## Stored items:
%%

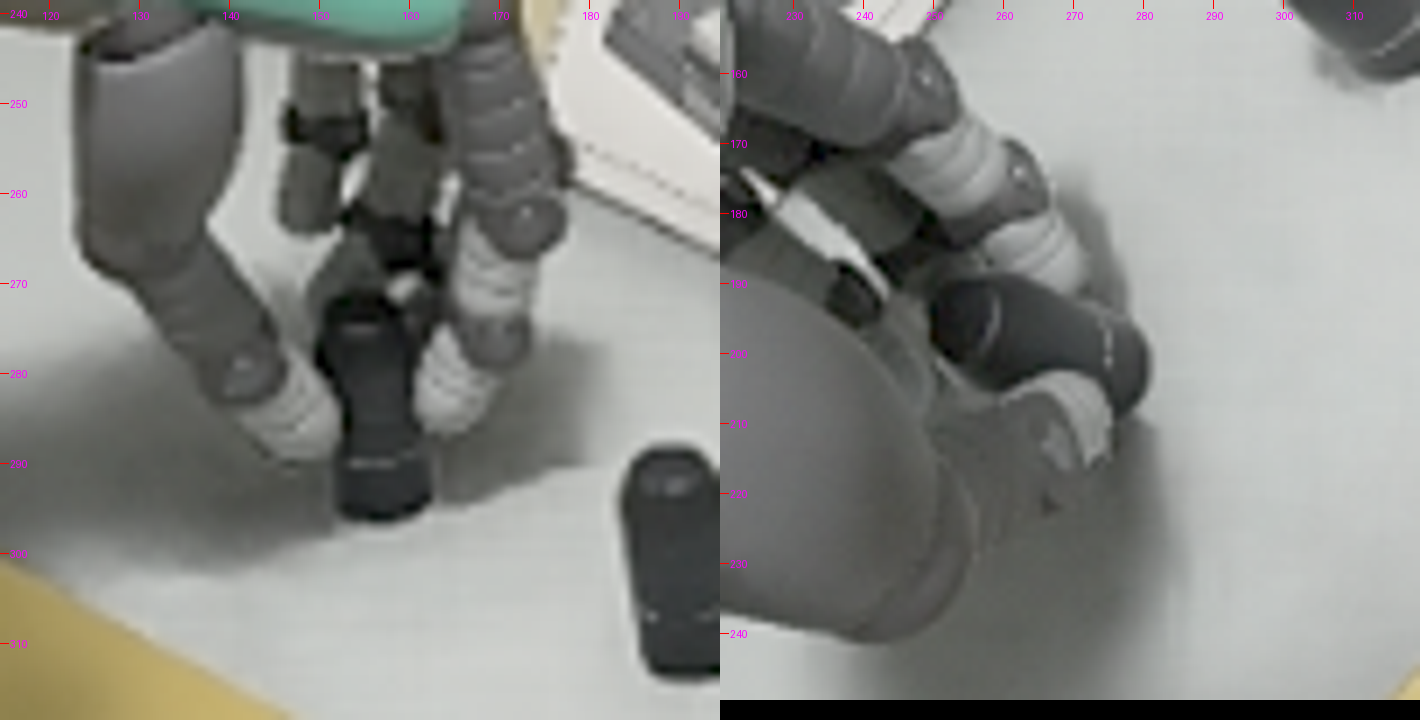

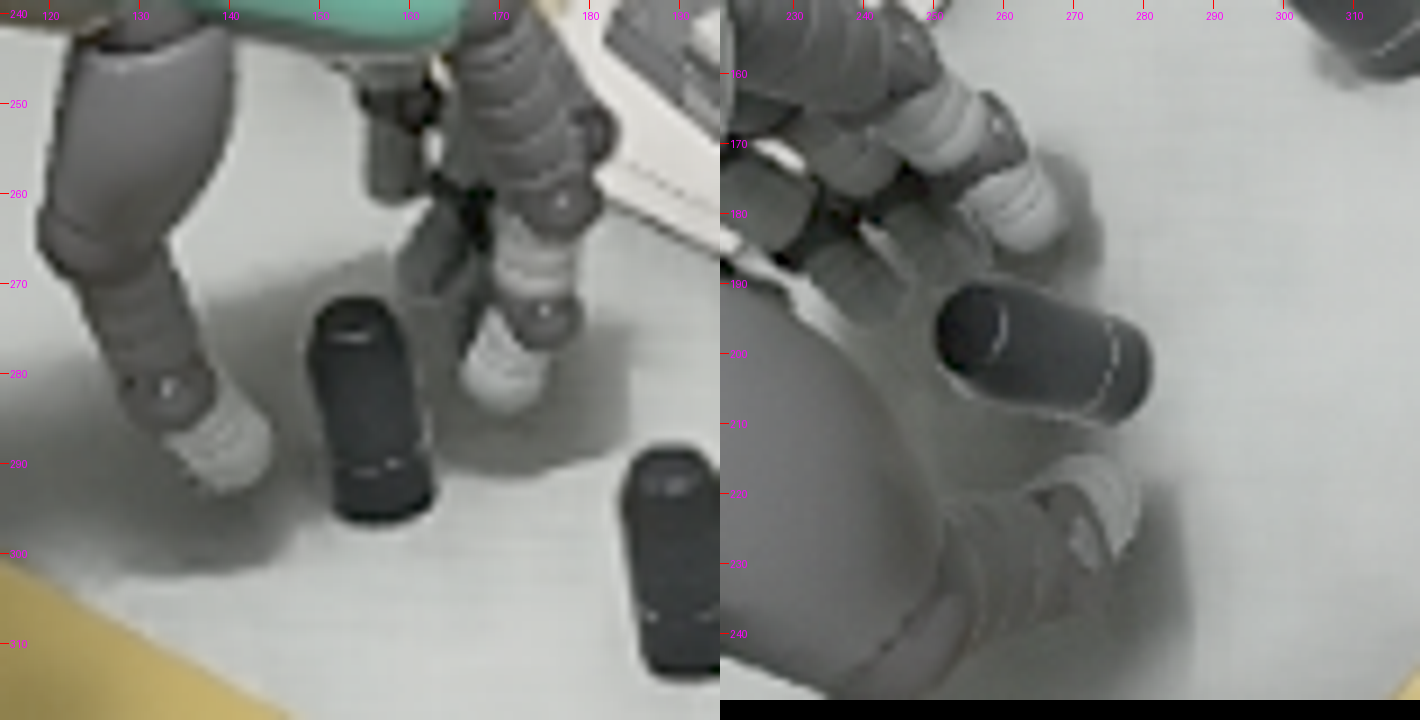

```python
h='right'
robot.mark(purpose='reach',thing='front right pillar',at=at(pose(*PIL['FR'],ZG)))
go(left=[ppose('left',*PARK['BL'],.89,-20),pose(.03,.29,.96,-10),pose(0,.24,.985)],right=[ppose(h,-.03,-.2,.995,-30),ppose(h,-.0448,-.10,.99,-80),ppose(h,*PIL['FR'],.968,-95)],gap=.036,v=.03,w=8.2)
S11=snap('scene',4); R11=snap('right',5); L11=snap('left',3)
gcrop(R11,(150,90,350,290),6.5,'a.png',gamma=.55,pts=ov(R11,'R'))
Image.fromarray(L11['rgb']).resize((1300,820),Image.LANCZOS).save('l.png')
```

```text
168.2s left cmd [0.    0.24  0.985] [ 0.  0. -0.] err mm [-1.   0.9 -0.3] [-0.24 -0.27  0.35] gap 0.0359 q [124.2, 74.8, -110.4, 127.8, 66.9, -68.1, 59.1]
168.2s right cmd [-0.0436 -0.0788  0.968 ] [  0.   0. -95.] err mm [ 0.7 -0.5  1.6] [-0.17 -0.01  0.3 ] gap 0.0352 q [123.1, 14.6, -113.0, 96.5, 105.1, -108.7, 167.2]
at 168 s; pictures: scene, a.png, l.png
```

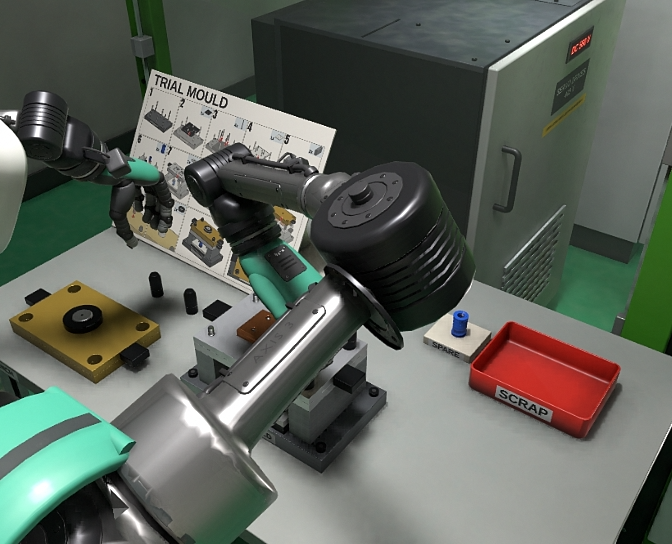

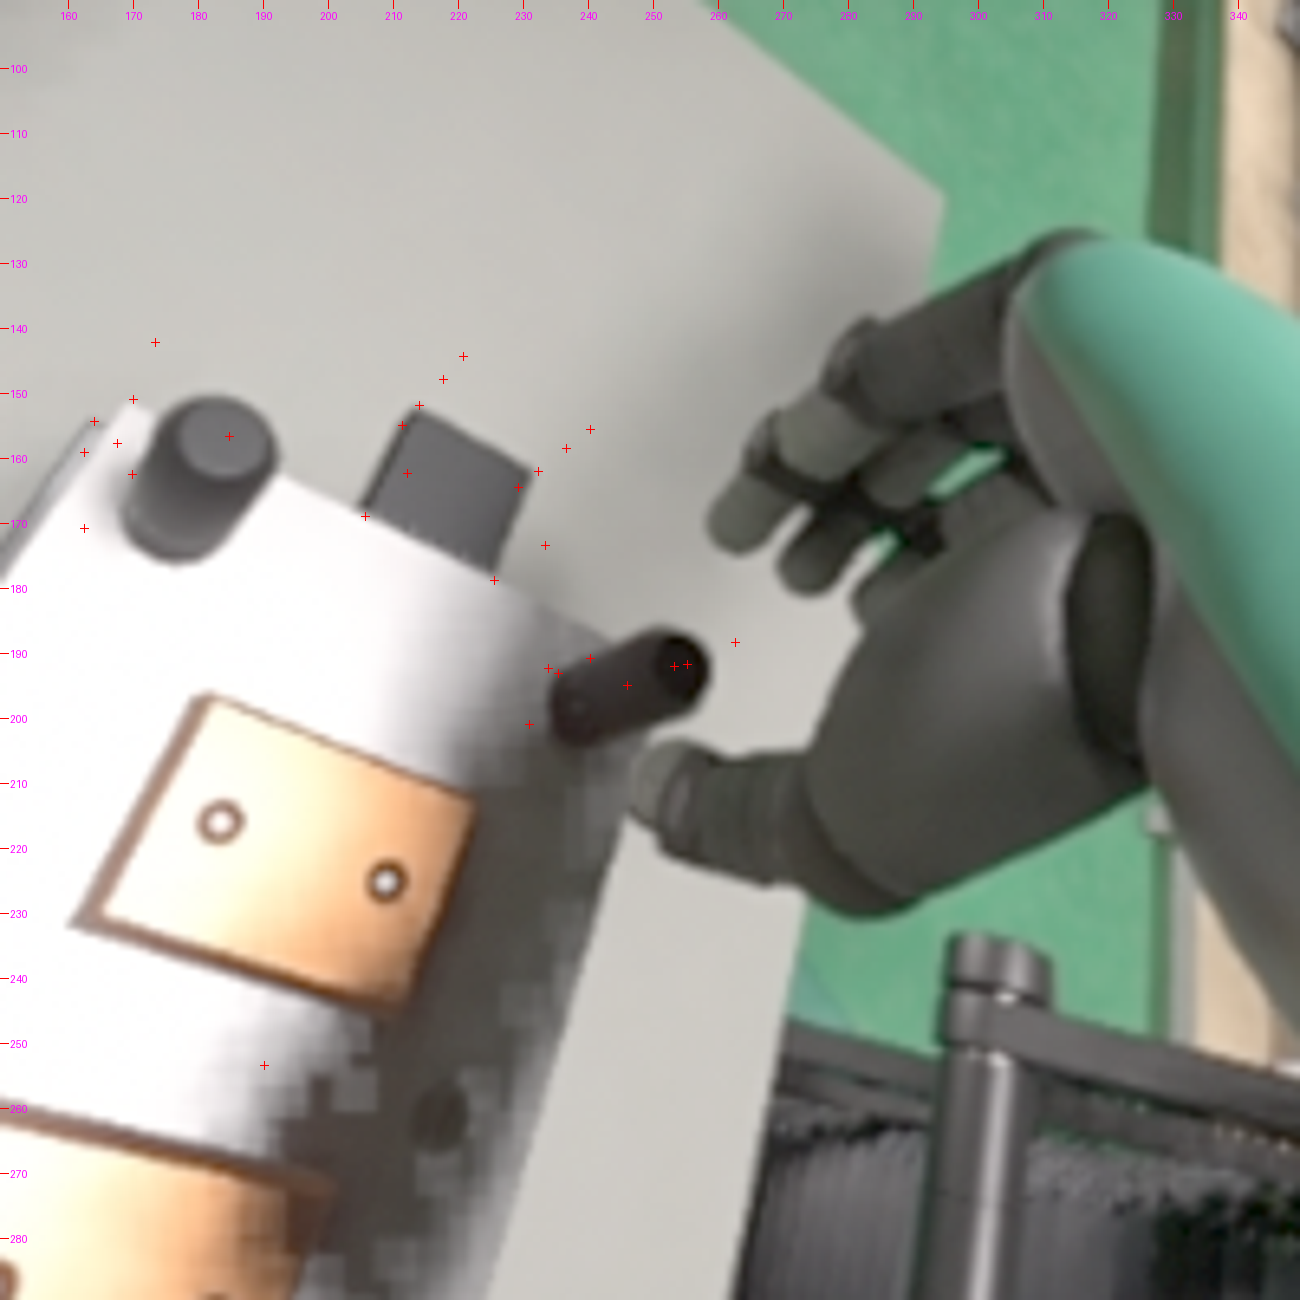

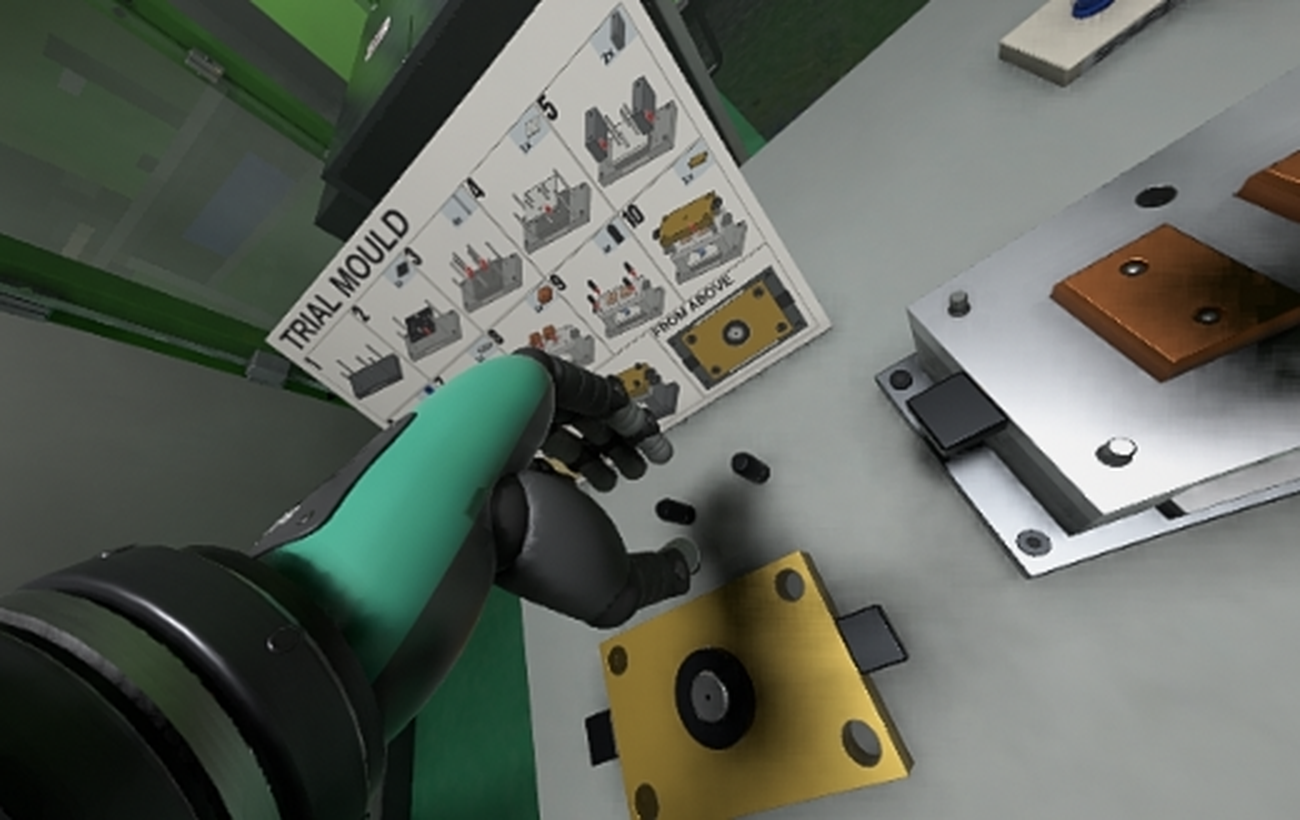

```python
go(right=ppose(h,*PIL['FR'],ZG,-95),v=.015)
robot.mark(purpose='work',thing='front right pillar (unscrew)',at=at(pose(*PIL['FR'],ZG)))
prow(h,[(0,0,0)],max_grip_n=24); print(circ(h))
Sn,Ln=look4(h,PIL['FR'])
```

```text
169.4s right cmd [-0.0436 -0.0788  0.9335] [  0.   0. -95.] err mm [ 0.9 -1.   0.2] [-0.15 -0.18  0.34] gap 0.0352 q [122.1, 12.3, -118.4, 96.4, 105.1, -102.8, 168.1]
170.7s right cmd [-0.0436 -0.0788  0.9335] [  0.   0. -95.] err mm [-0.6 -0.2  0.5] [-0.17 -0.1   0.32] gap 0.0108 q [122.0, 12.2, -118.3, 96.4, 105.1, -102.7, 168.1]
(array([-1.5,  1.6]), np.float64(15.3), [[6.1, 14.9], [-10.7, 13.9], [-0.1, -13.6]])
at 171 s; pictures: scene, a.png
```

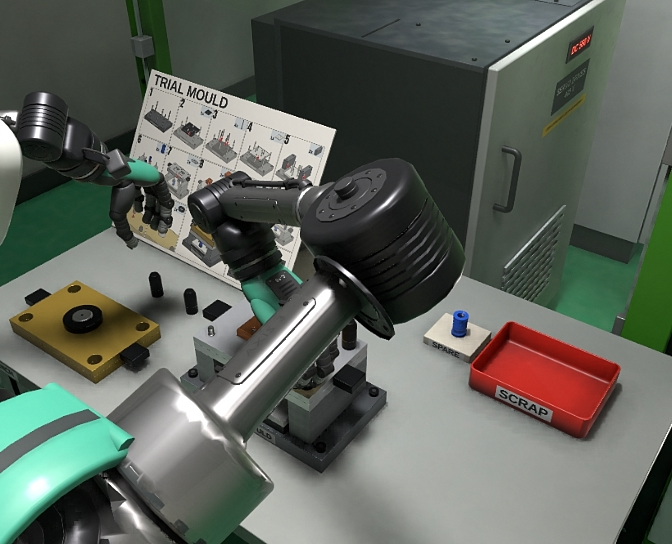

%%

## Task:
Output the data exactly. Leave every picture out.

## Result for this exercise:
```python
h='right'
robot.mark(purpose='reach',thing='front right pillar',at=at(pose(*PIL['FR'],ZG)))
go(left=[ppose('left',*PARK['BL'],.89,-20),pose(.03,.29,.96,-10),pose(0,.24,.985)],right=[ppose(h,-.03,-.2,.995,-30),ppose(h,-.0448,-.10,.99,-80),ppose(h,*PIL['FR'],.968,-95)],gap=.036,v=.03,w=8.2)
S11=snap('scene',4); R11=snap('right',5); L11=snap('left',3)
gcrop(R11,(150,90,350,290),6.5,'a.png',gamma=.55,pts=ov(R11,'R'))
Image.fromarray(L11['rgb']).resize((1300,820),Image.LANCZOS).save('l.png')
```

```text
168.2s left cmd [0.    0.24  0.985] [ 0.  0. -0.] err mm [-1.   0.9 -0.3] [-0.24 -0.27  0.35] gap 0.0359 q [124.2, 74.8, -110.4, 127.8, 66.9, -68.1, 59.1]
168.2s right cmd [-0.0436 -0.0788  0.968 ] [  0.   0. -95.] err mm [ 0.7 -0.5  1.6] [-0.17 -0.01  0.3 ] gap 0.0352 q [123.1, 14.6, -113.0, 96.5, 105.1, -108.7, 167.2]
at 168 s; pictures: scene, a.png, l.png
```




```python
go(right=ppose(h,*PIL['FR'],ZG,-95),v=.015)
robot.mark(purpose='work',thing='front right pillar (unscrew)',at=at(pose(*PIL['FR'],ZG)))
prow(h,[(0,0,0)],max_grip_n=24); print(circ(h))
Sn,Ln=look4(h,PIL['FR'])
```

```text
169.4s right cmd [-0.0436 -0.0788  0.9335] [  0.   0. -95.] err mm [ 0.9 -1.   0.2] [-0.15 -0.18  0.34] gap 0.0352 q [122.1, 12.3, -118.4, 96.4, 105.1, -102.8, 168.1]
170.7s right cmd [-0.0436 -0.0788  0.9335] [  0.   0. -95.] err mm [-0.6 -0.2  0.5] [-0.17 -0.1   0.32] gap 0.0108 q [122.0, 12.2, -118.3, 96.4, 105.1, -102.7, 168.1]
(array([-1.5,  1.6]), np.float64(15.3), [[6.1, 14.9], [-10.7, 13.9], [-0.1, -13.6]])
at 171 s; pictures: scene, a.png
```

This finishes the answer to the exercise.